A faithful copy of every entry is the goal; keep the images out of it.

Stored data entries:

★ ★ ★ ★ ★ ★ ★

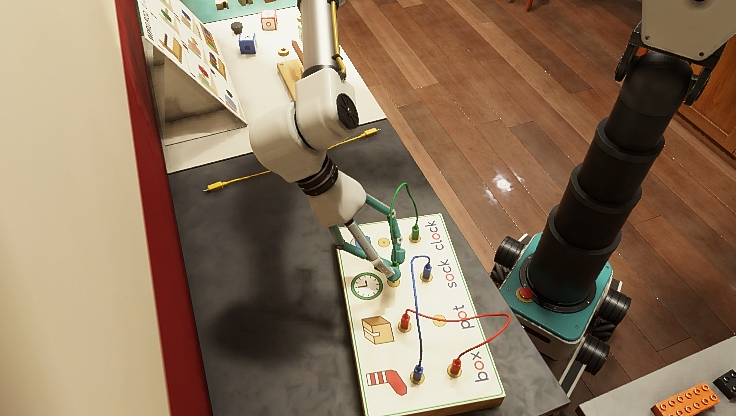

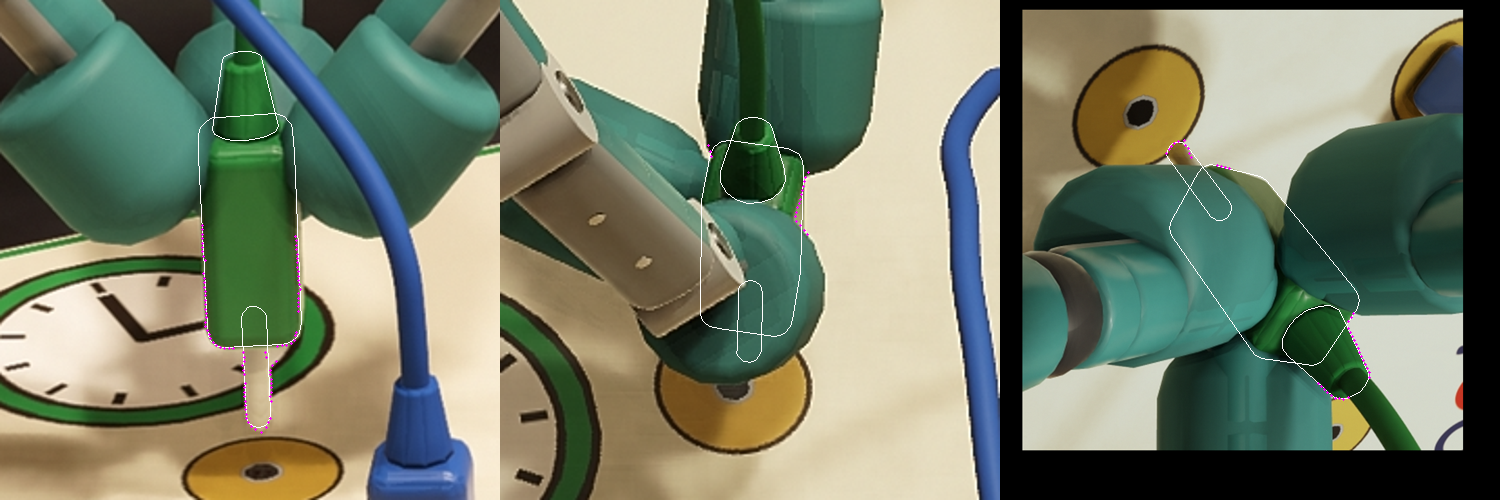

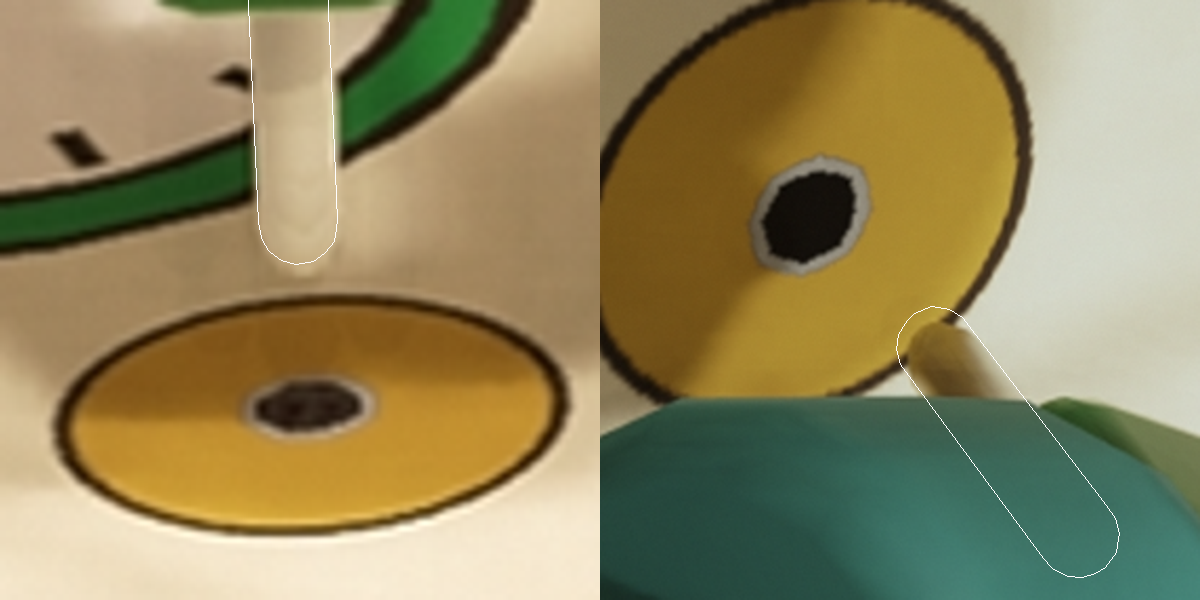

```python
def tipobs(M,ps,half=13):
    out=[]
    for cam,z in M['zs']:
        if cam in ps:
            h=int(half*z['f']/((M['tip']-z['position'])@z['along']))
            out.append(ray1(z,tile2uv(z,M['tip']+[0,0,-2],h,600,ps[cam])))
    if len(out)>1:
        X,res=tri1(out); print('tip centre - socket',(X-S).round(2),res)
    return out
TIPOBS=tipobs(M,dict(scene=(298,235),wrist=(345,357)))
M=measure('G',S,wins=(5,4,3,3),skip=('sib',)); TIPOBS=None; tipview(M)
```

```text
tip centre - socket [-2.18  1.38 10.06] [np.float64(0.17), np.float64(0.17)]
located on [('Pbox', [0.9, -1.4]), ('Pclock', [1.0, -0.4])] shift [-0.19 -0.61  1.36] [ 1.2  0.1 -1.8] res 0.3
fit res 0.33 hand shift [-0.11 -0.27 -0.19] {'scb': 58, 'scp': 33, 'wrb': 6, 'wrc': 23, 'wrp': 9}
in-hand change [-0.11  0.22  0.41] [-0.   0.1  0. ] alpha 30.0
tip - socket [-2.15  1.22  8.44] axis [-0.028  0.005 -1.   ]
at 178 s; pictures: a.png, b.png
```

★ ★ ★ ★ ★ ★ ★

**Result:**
```python
def tipobs(M,ps,half=13):
    out=[]
    for cam,z in M['zs']:
        if cam in ps:
            h=int(half*z['f']/((M['tip']-z['position'])@z['along']))
            out.append(ray1(z,tile2uv(z,M['tip']+[0,0,-2],h,600,ps[cam])))
    if len(out)>1:
        X,res=tri1(out); print('tip centre - socket',(X-S).round(2),res)
    return out
TIPOBS=tipobs(M,dict(scene=(298,235),wrist=(345,357)))
M=measure('G',S,wins=(5,4,3,3),skip=('sib',)); TIPOBS=None; tipview(M)
```

```text
tip centre - socket [-2.18  1.38 10.06] [np.float64(0.17), np.float64(0.17)]
located on [('Pbox', [0.9, -1.4]), ('Pclock', [1.0, -0.4])] shift [-0.19 -0.61  1.36] [ 1.2  0.1 -1.8] res 0.3
fit res 0.33 hand shift [-0.11 -0.27 -0.19] {'scb': 58, 'scp': 33, 'wrb': 6, 'wrc': 23, 'wrp': 9}
in-hand change [-0.11  0.22  0.41] [-0.   0.1  0. ] alpha 30.0
tip - socket [-2.15  1.22  8.44] axis [-0.028  0.005 -1.   ]
at 178 s; pictures: a.png, b.png
```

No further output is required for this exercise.